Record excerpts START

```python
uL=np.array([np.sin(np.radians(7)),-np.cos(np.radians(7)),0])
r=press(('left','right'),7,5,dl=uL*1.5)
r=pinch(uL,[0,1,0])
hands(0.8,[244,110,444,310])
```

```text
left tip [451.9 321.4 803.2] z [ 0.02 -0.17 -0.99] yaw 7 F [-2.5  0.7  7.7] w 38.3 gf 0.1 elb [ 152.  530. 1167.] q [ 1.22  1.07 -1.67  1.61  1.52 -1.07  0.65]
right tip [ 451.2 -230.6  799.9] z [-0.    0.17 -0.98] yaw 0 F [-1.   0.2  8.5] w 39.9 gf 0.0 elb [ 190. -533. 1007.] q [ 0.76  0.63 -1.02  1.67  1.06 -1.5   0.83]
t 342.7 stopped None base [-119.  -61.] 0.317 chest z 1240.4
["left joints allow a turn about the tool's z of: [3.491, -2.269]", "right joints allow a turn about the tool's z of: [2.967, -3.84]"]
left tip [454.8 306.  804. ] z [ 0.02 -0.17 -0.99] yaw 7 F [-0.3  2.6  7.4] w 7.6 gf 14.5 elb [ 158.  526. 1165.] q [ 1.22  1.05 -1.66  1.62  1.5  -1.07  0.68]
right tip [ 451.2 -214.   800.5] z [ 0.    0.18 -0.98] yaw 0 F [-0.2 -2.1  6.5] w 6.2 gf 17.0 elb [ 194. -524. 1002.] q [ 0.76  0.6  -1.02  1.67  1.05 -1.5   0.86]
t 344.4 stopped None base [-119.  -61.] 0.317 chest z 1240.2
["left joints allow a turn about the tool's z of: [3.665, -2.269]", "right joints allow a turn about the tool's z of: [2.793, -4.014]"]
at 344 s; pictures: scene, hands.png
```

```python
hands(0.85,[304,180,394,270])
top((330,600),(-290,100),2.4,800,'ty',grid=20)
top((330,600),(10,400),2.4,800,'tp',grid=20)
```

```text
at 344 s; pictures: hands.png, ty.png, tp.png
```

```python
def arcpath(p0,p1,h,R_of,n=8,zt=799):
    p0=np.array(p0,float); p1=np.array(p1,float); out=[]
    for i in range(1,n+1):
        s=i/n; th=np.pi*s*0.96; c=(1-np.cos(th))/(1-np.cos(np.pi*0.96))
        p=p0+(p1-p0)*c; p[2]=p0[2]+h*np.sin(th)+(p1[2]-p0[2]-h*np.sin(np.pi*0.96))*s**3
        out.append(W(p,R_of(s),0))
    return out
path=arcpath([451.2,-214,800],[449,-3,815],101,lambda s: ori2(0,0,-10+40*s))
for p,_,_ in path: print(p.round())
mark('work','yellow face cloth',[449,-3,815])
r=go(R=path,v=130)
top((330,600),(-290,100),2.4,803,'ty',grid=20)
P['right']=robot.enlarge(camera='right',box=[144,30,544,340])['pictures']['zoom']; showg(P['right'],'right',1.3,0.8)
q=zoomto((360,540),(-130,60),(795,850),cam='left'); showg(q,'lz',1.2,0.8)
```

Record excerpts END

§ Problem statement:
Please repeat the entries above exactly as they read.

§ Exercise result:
```python
uL=np.array([np.sin(np.radians(7)),-np.cos(np.radians(7)),0])
r=press(('left','right'),7,5,dl=uL*1.5)
r=pinch(uL,[0,1,0])
hands(0.8,[244,110,444,310])
```

```text
left tip [451.9 321.4 803.2] z [ 0.02 -0.17 -0.99] yaw 7 F [-2.5  0.7  7.7] w 38.3 gf 0.1 elb [ 152.  530. 1167.] q [ 1.22  1.07 -1.67  1.61  1.52 -1.07  0.65]
right tip [ 451.2 -230.6  799.9] z [-0.    0.17 -0.98] yaw 0 F [-1.   0.2  8.5] w 39.9 gf 0.0 elb [ 190. -533. 1007.] q [ 0.76  0.63 -1.02  1.67  1.06 -1.5   0.83]
t 342.7 stopped None base [-119.  -61.] 0.317 chest z 1240.4
["left joints allow a turn about the tool's z of: [3.491, -2.269]", "right joints allow a turn about the tool's z of: [2.967, -3.84]"]
left tip [454.8 306.  804. ] z [ 0.02 -0.17 -0.99] yaw 7 F [-0.3  2.6  7.4] w 7.6 gf 14.5 elb [ 158.  526. 1165.] q [ 1.22  1.05 -1.66  1.62  1.5  -1.07  0.68]
right tip [ 451.2 -214.   800.5] z [ 0.    0.18 -0.98] yaw 0 F [-0.2 -2.1  6.5] w 6.2 gf 17.0 elb [ 194. -524. 1002.] q [ 0.76  0.6  -1.02  1.67  1.05 -1.5   0.86]
t 344.4 stopped None base [-119.  -61.] 0.317 chest z 1240.2
["left joints allow a turn about the tool's z of: [3.665, -2.269]", "right joints allow a turn about the tool's z of: [2.793, -4.014]"]
at 344 s; pictures: scene, hands.png
```

```python
hands(0.85,[304,180,394,270])
top((330,600),(-290,100),2.4,800,'ty',grid=20)
top((330,600),(10,400),2.4,800,'tp',grid=20)
```

```text
at 344 s; pictures: hands.png, ty.png, tp.png
```

```python
def arcpath(p0,p1,h,R_of,n=8,zt=799):
    p0=np.array(p0,float); p1=np.array(p1,float); out=[]
    for i in range(1,n+1):
        s=i/n; th=np.pi*s*0.96; c=(1-np.cos(th))/(1-np.cos(np.pi*0.96))
        p=p0+(p1-p0)*c; p[2]=p0[2]+h*np.sin(th)+(p1[2]-p0[2]-h*np.sin(np.pi*0.96))*s**3
        out.append(W(p,R_of(s),0))
    return out
path=arcpath([451.2,-214,800],[449,-3,815],101,lambda s: ori2(0,0,-10+40*s))
for p,_,_ in path: print(p.round())
mark('work','yellow face cloth',[449,-3,815])
r=go(R=path,v=130)
top((330,600),(-290,100),2.4,803,'ty',grid=20)
P['right']=robot.enlarge(camera='right',box=[144,30,544,340])['pictures']['zoom']; showg(P['right'],'right',1.3,0.8)
q=zoomto((360,540),(-130,60),(795,850),cam='left'); showg(q,'lz',1.2,0.8)
```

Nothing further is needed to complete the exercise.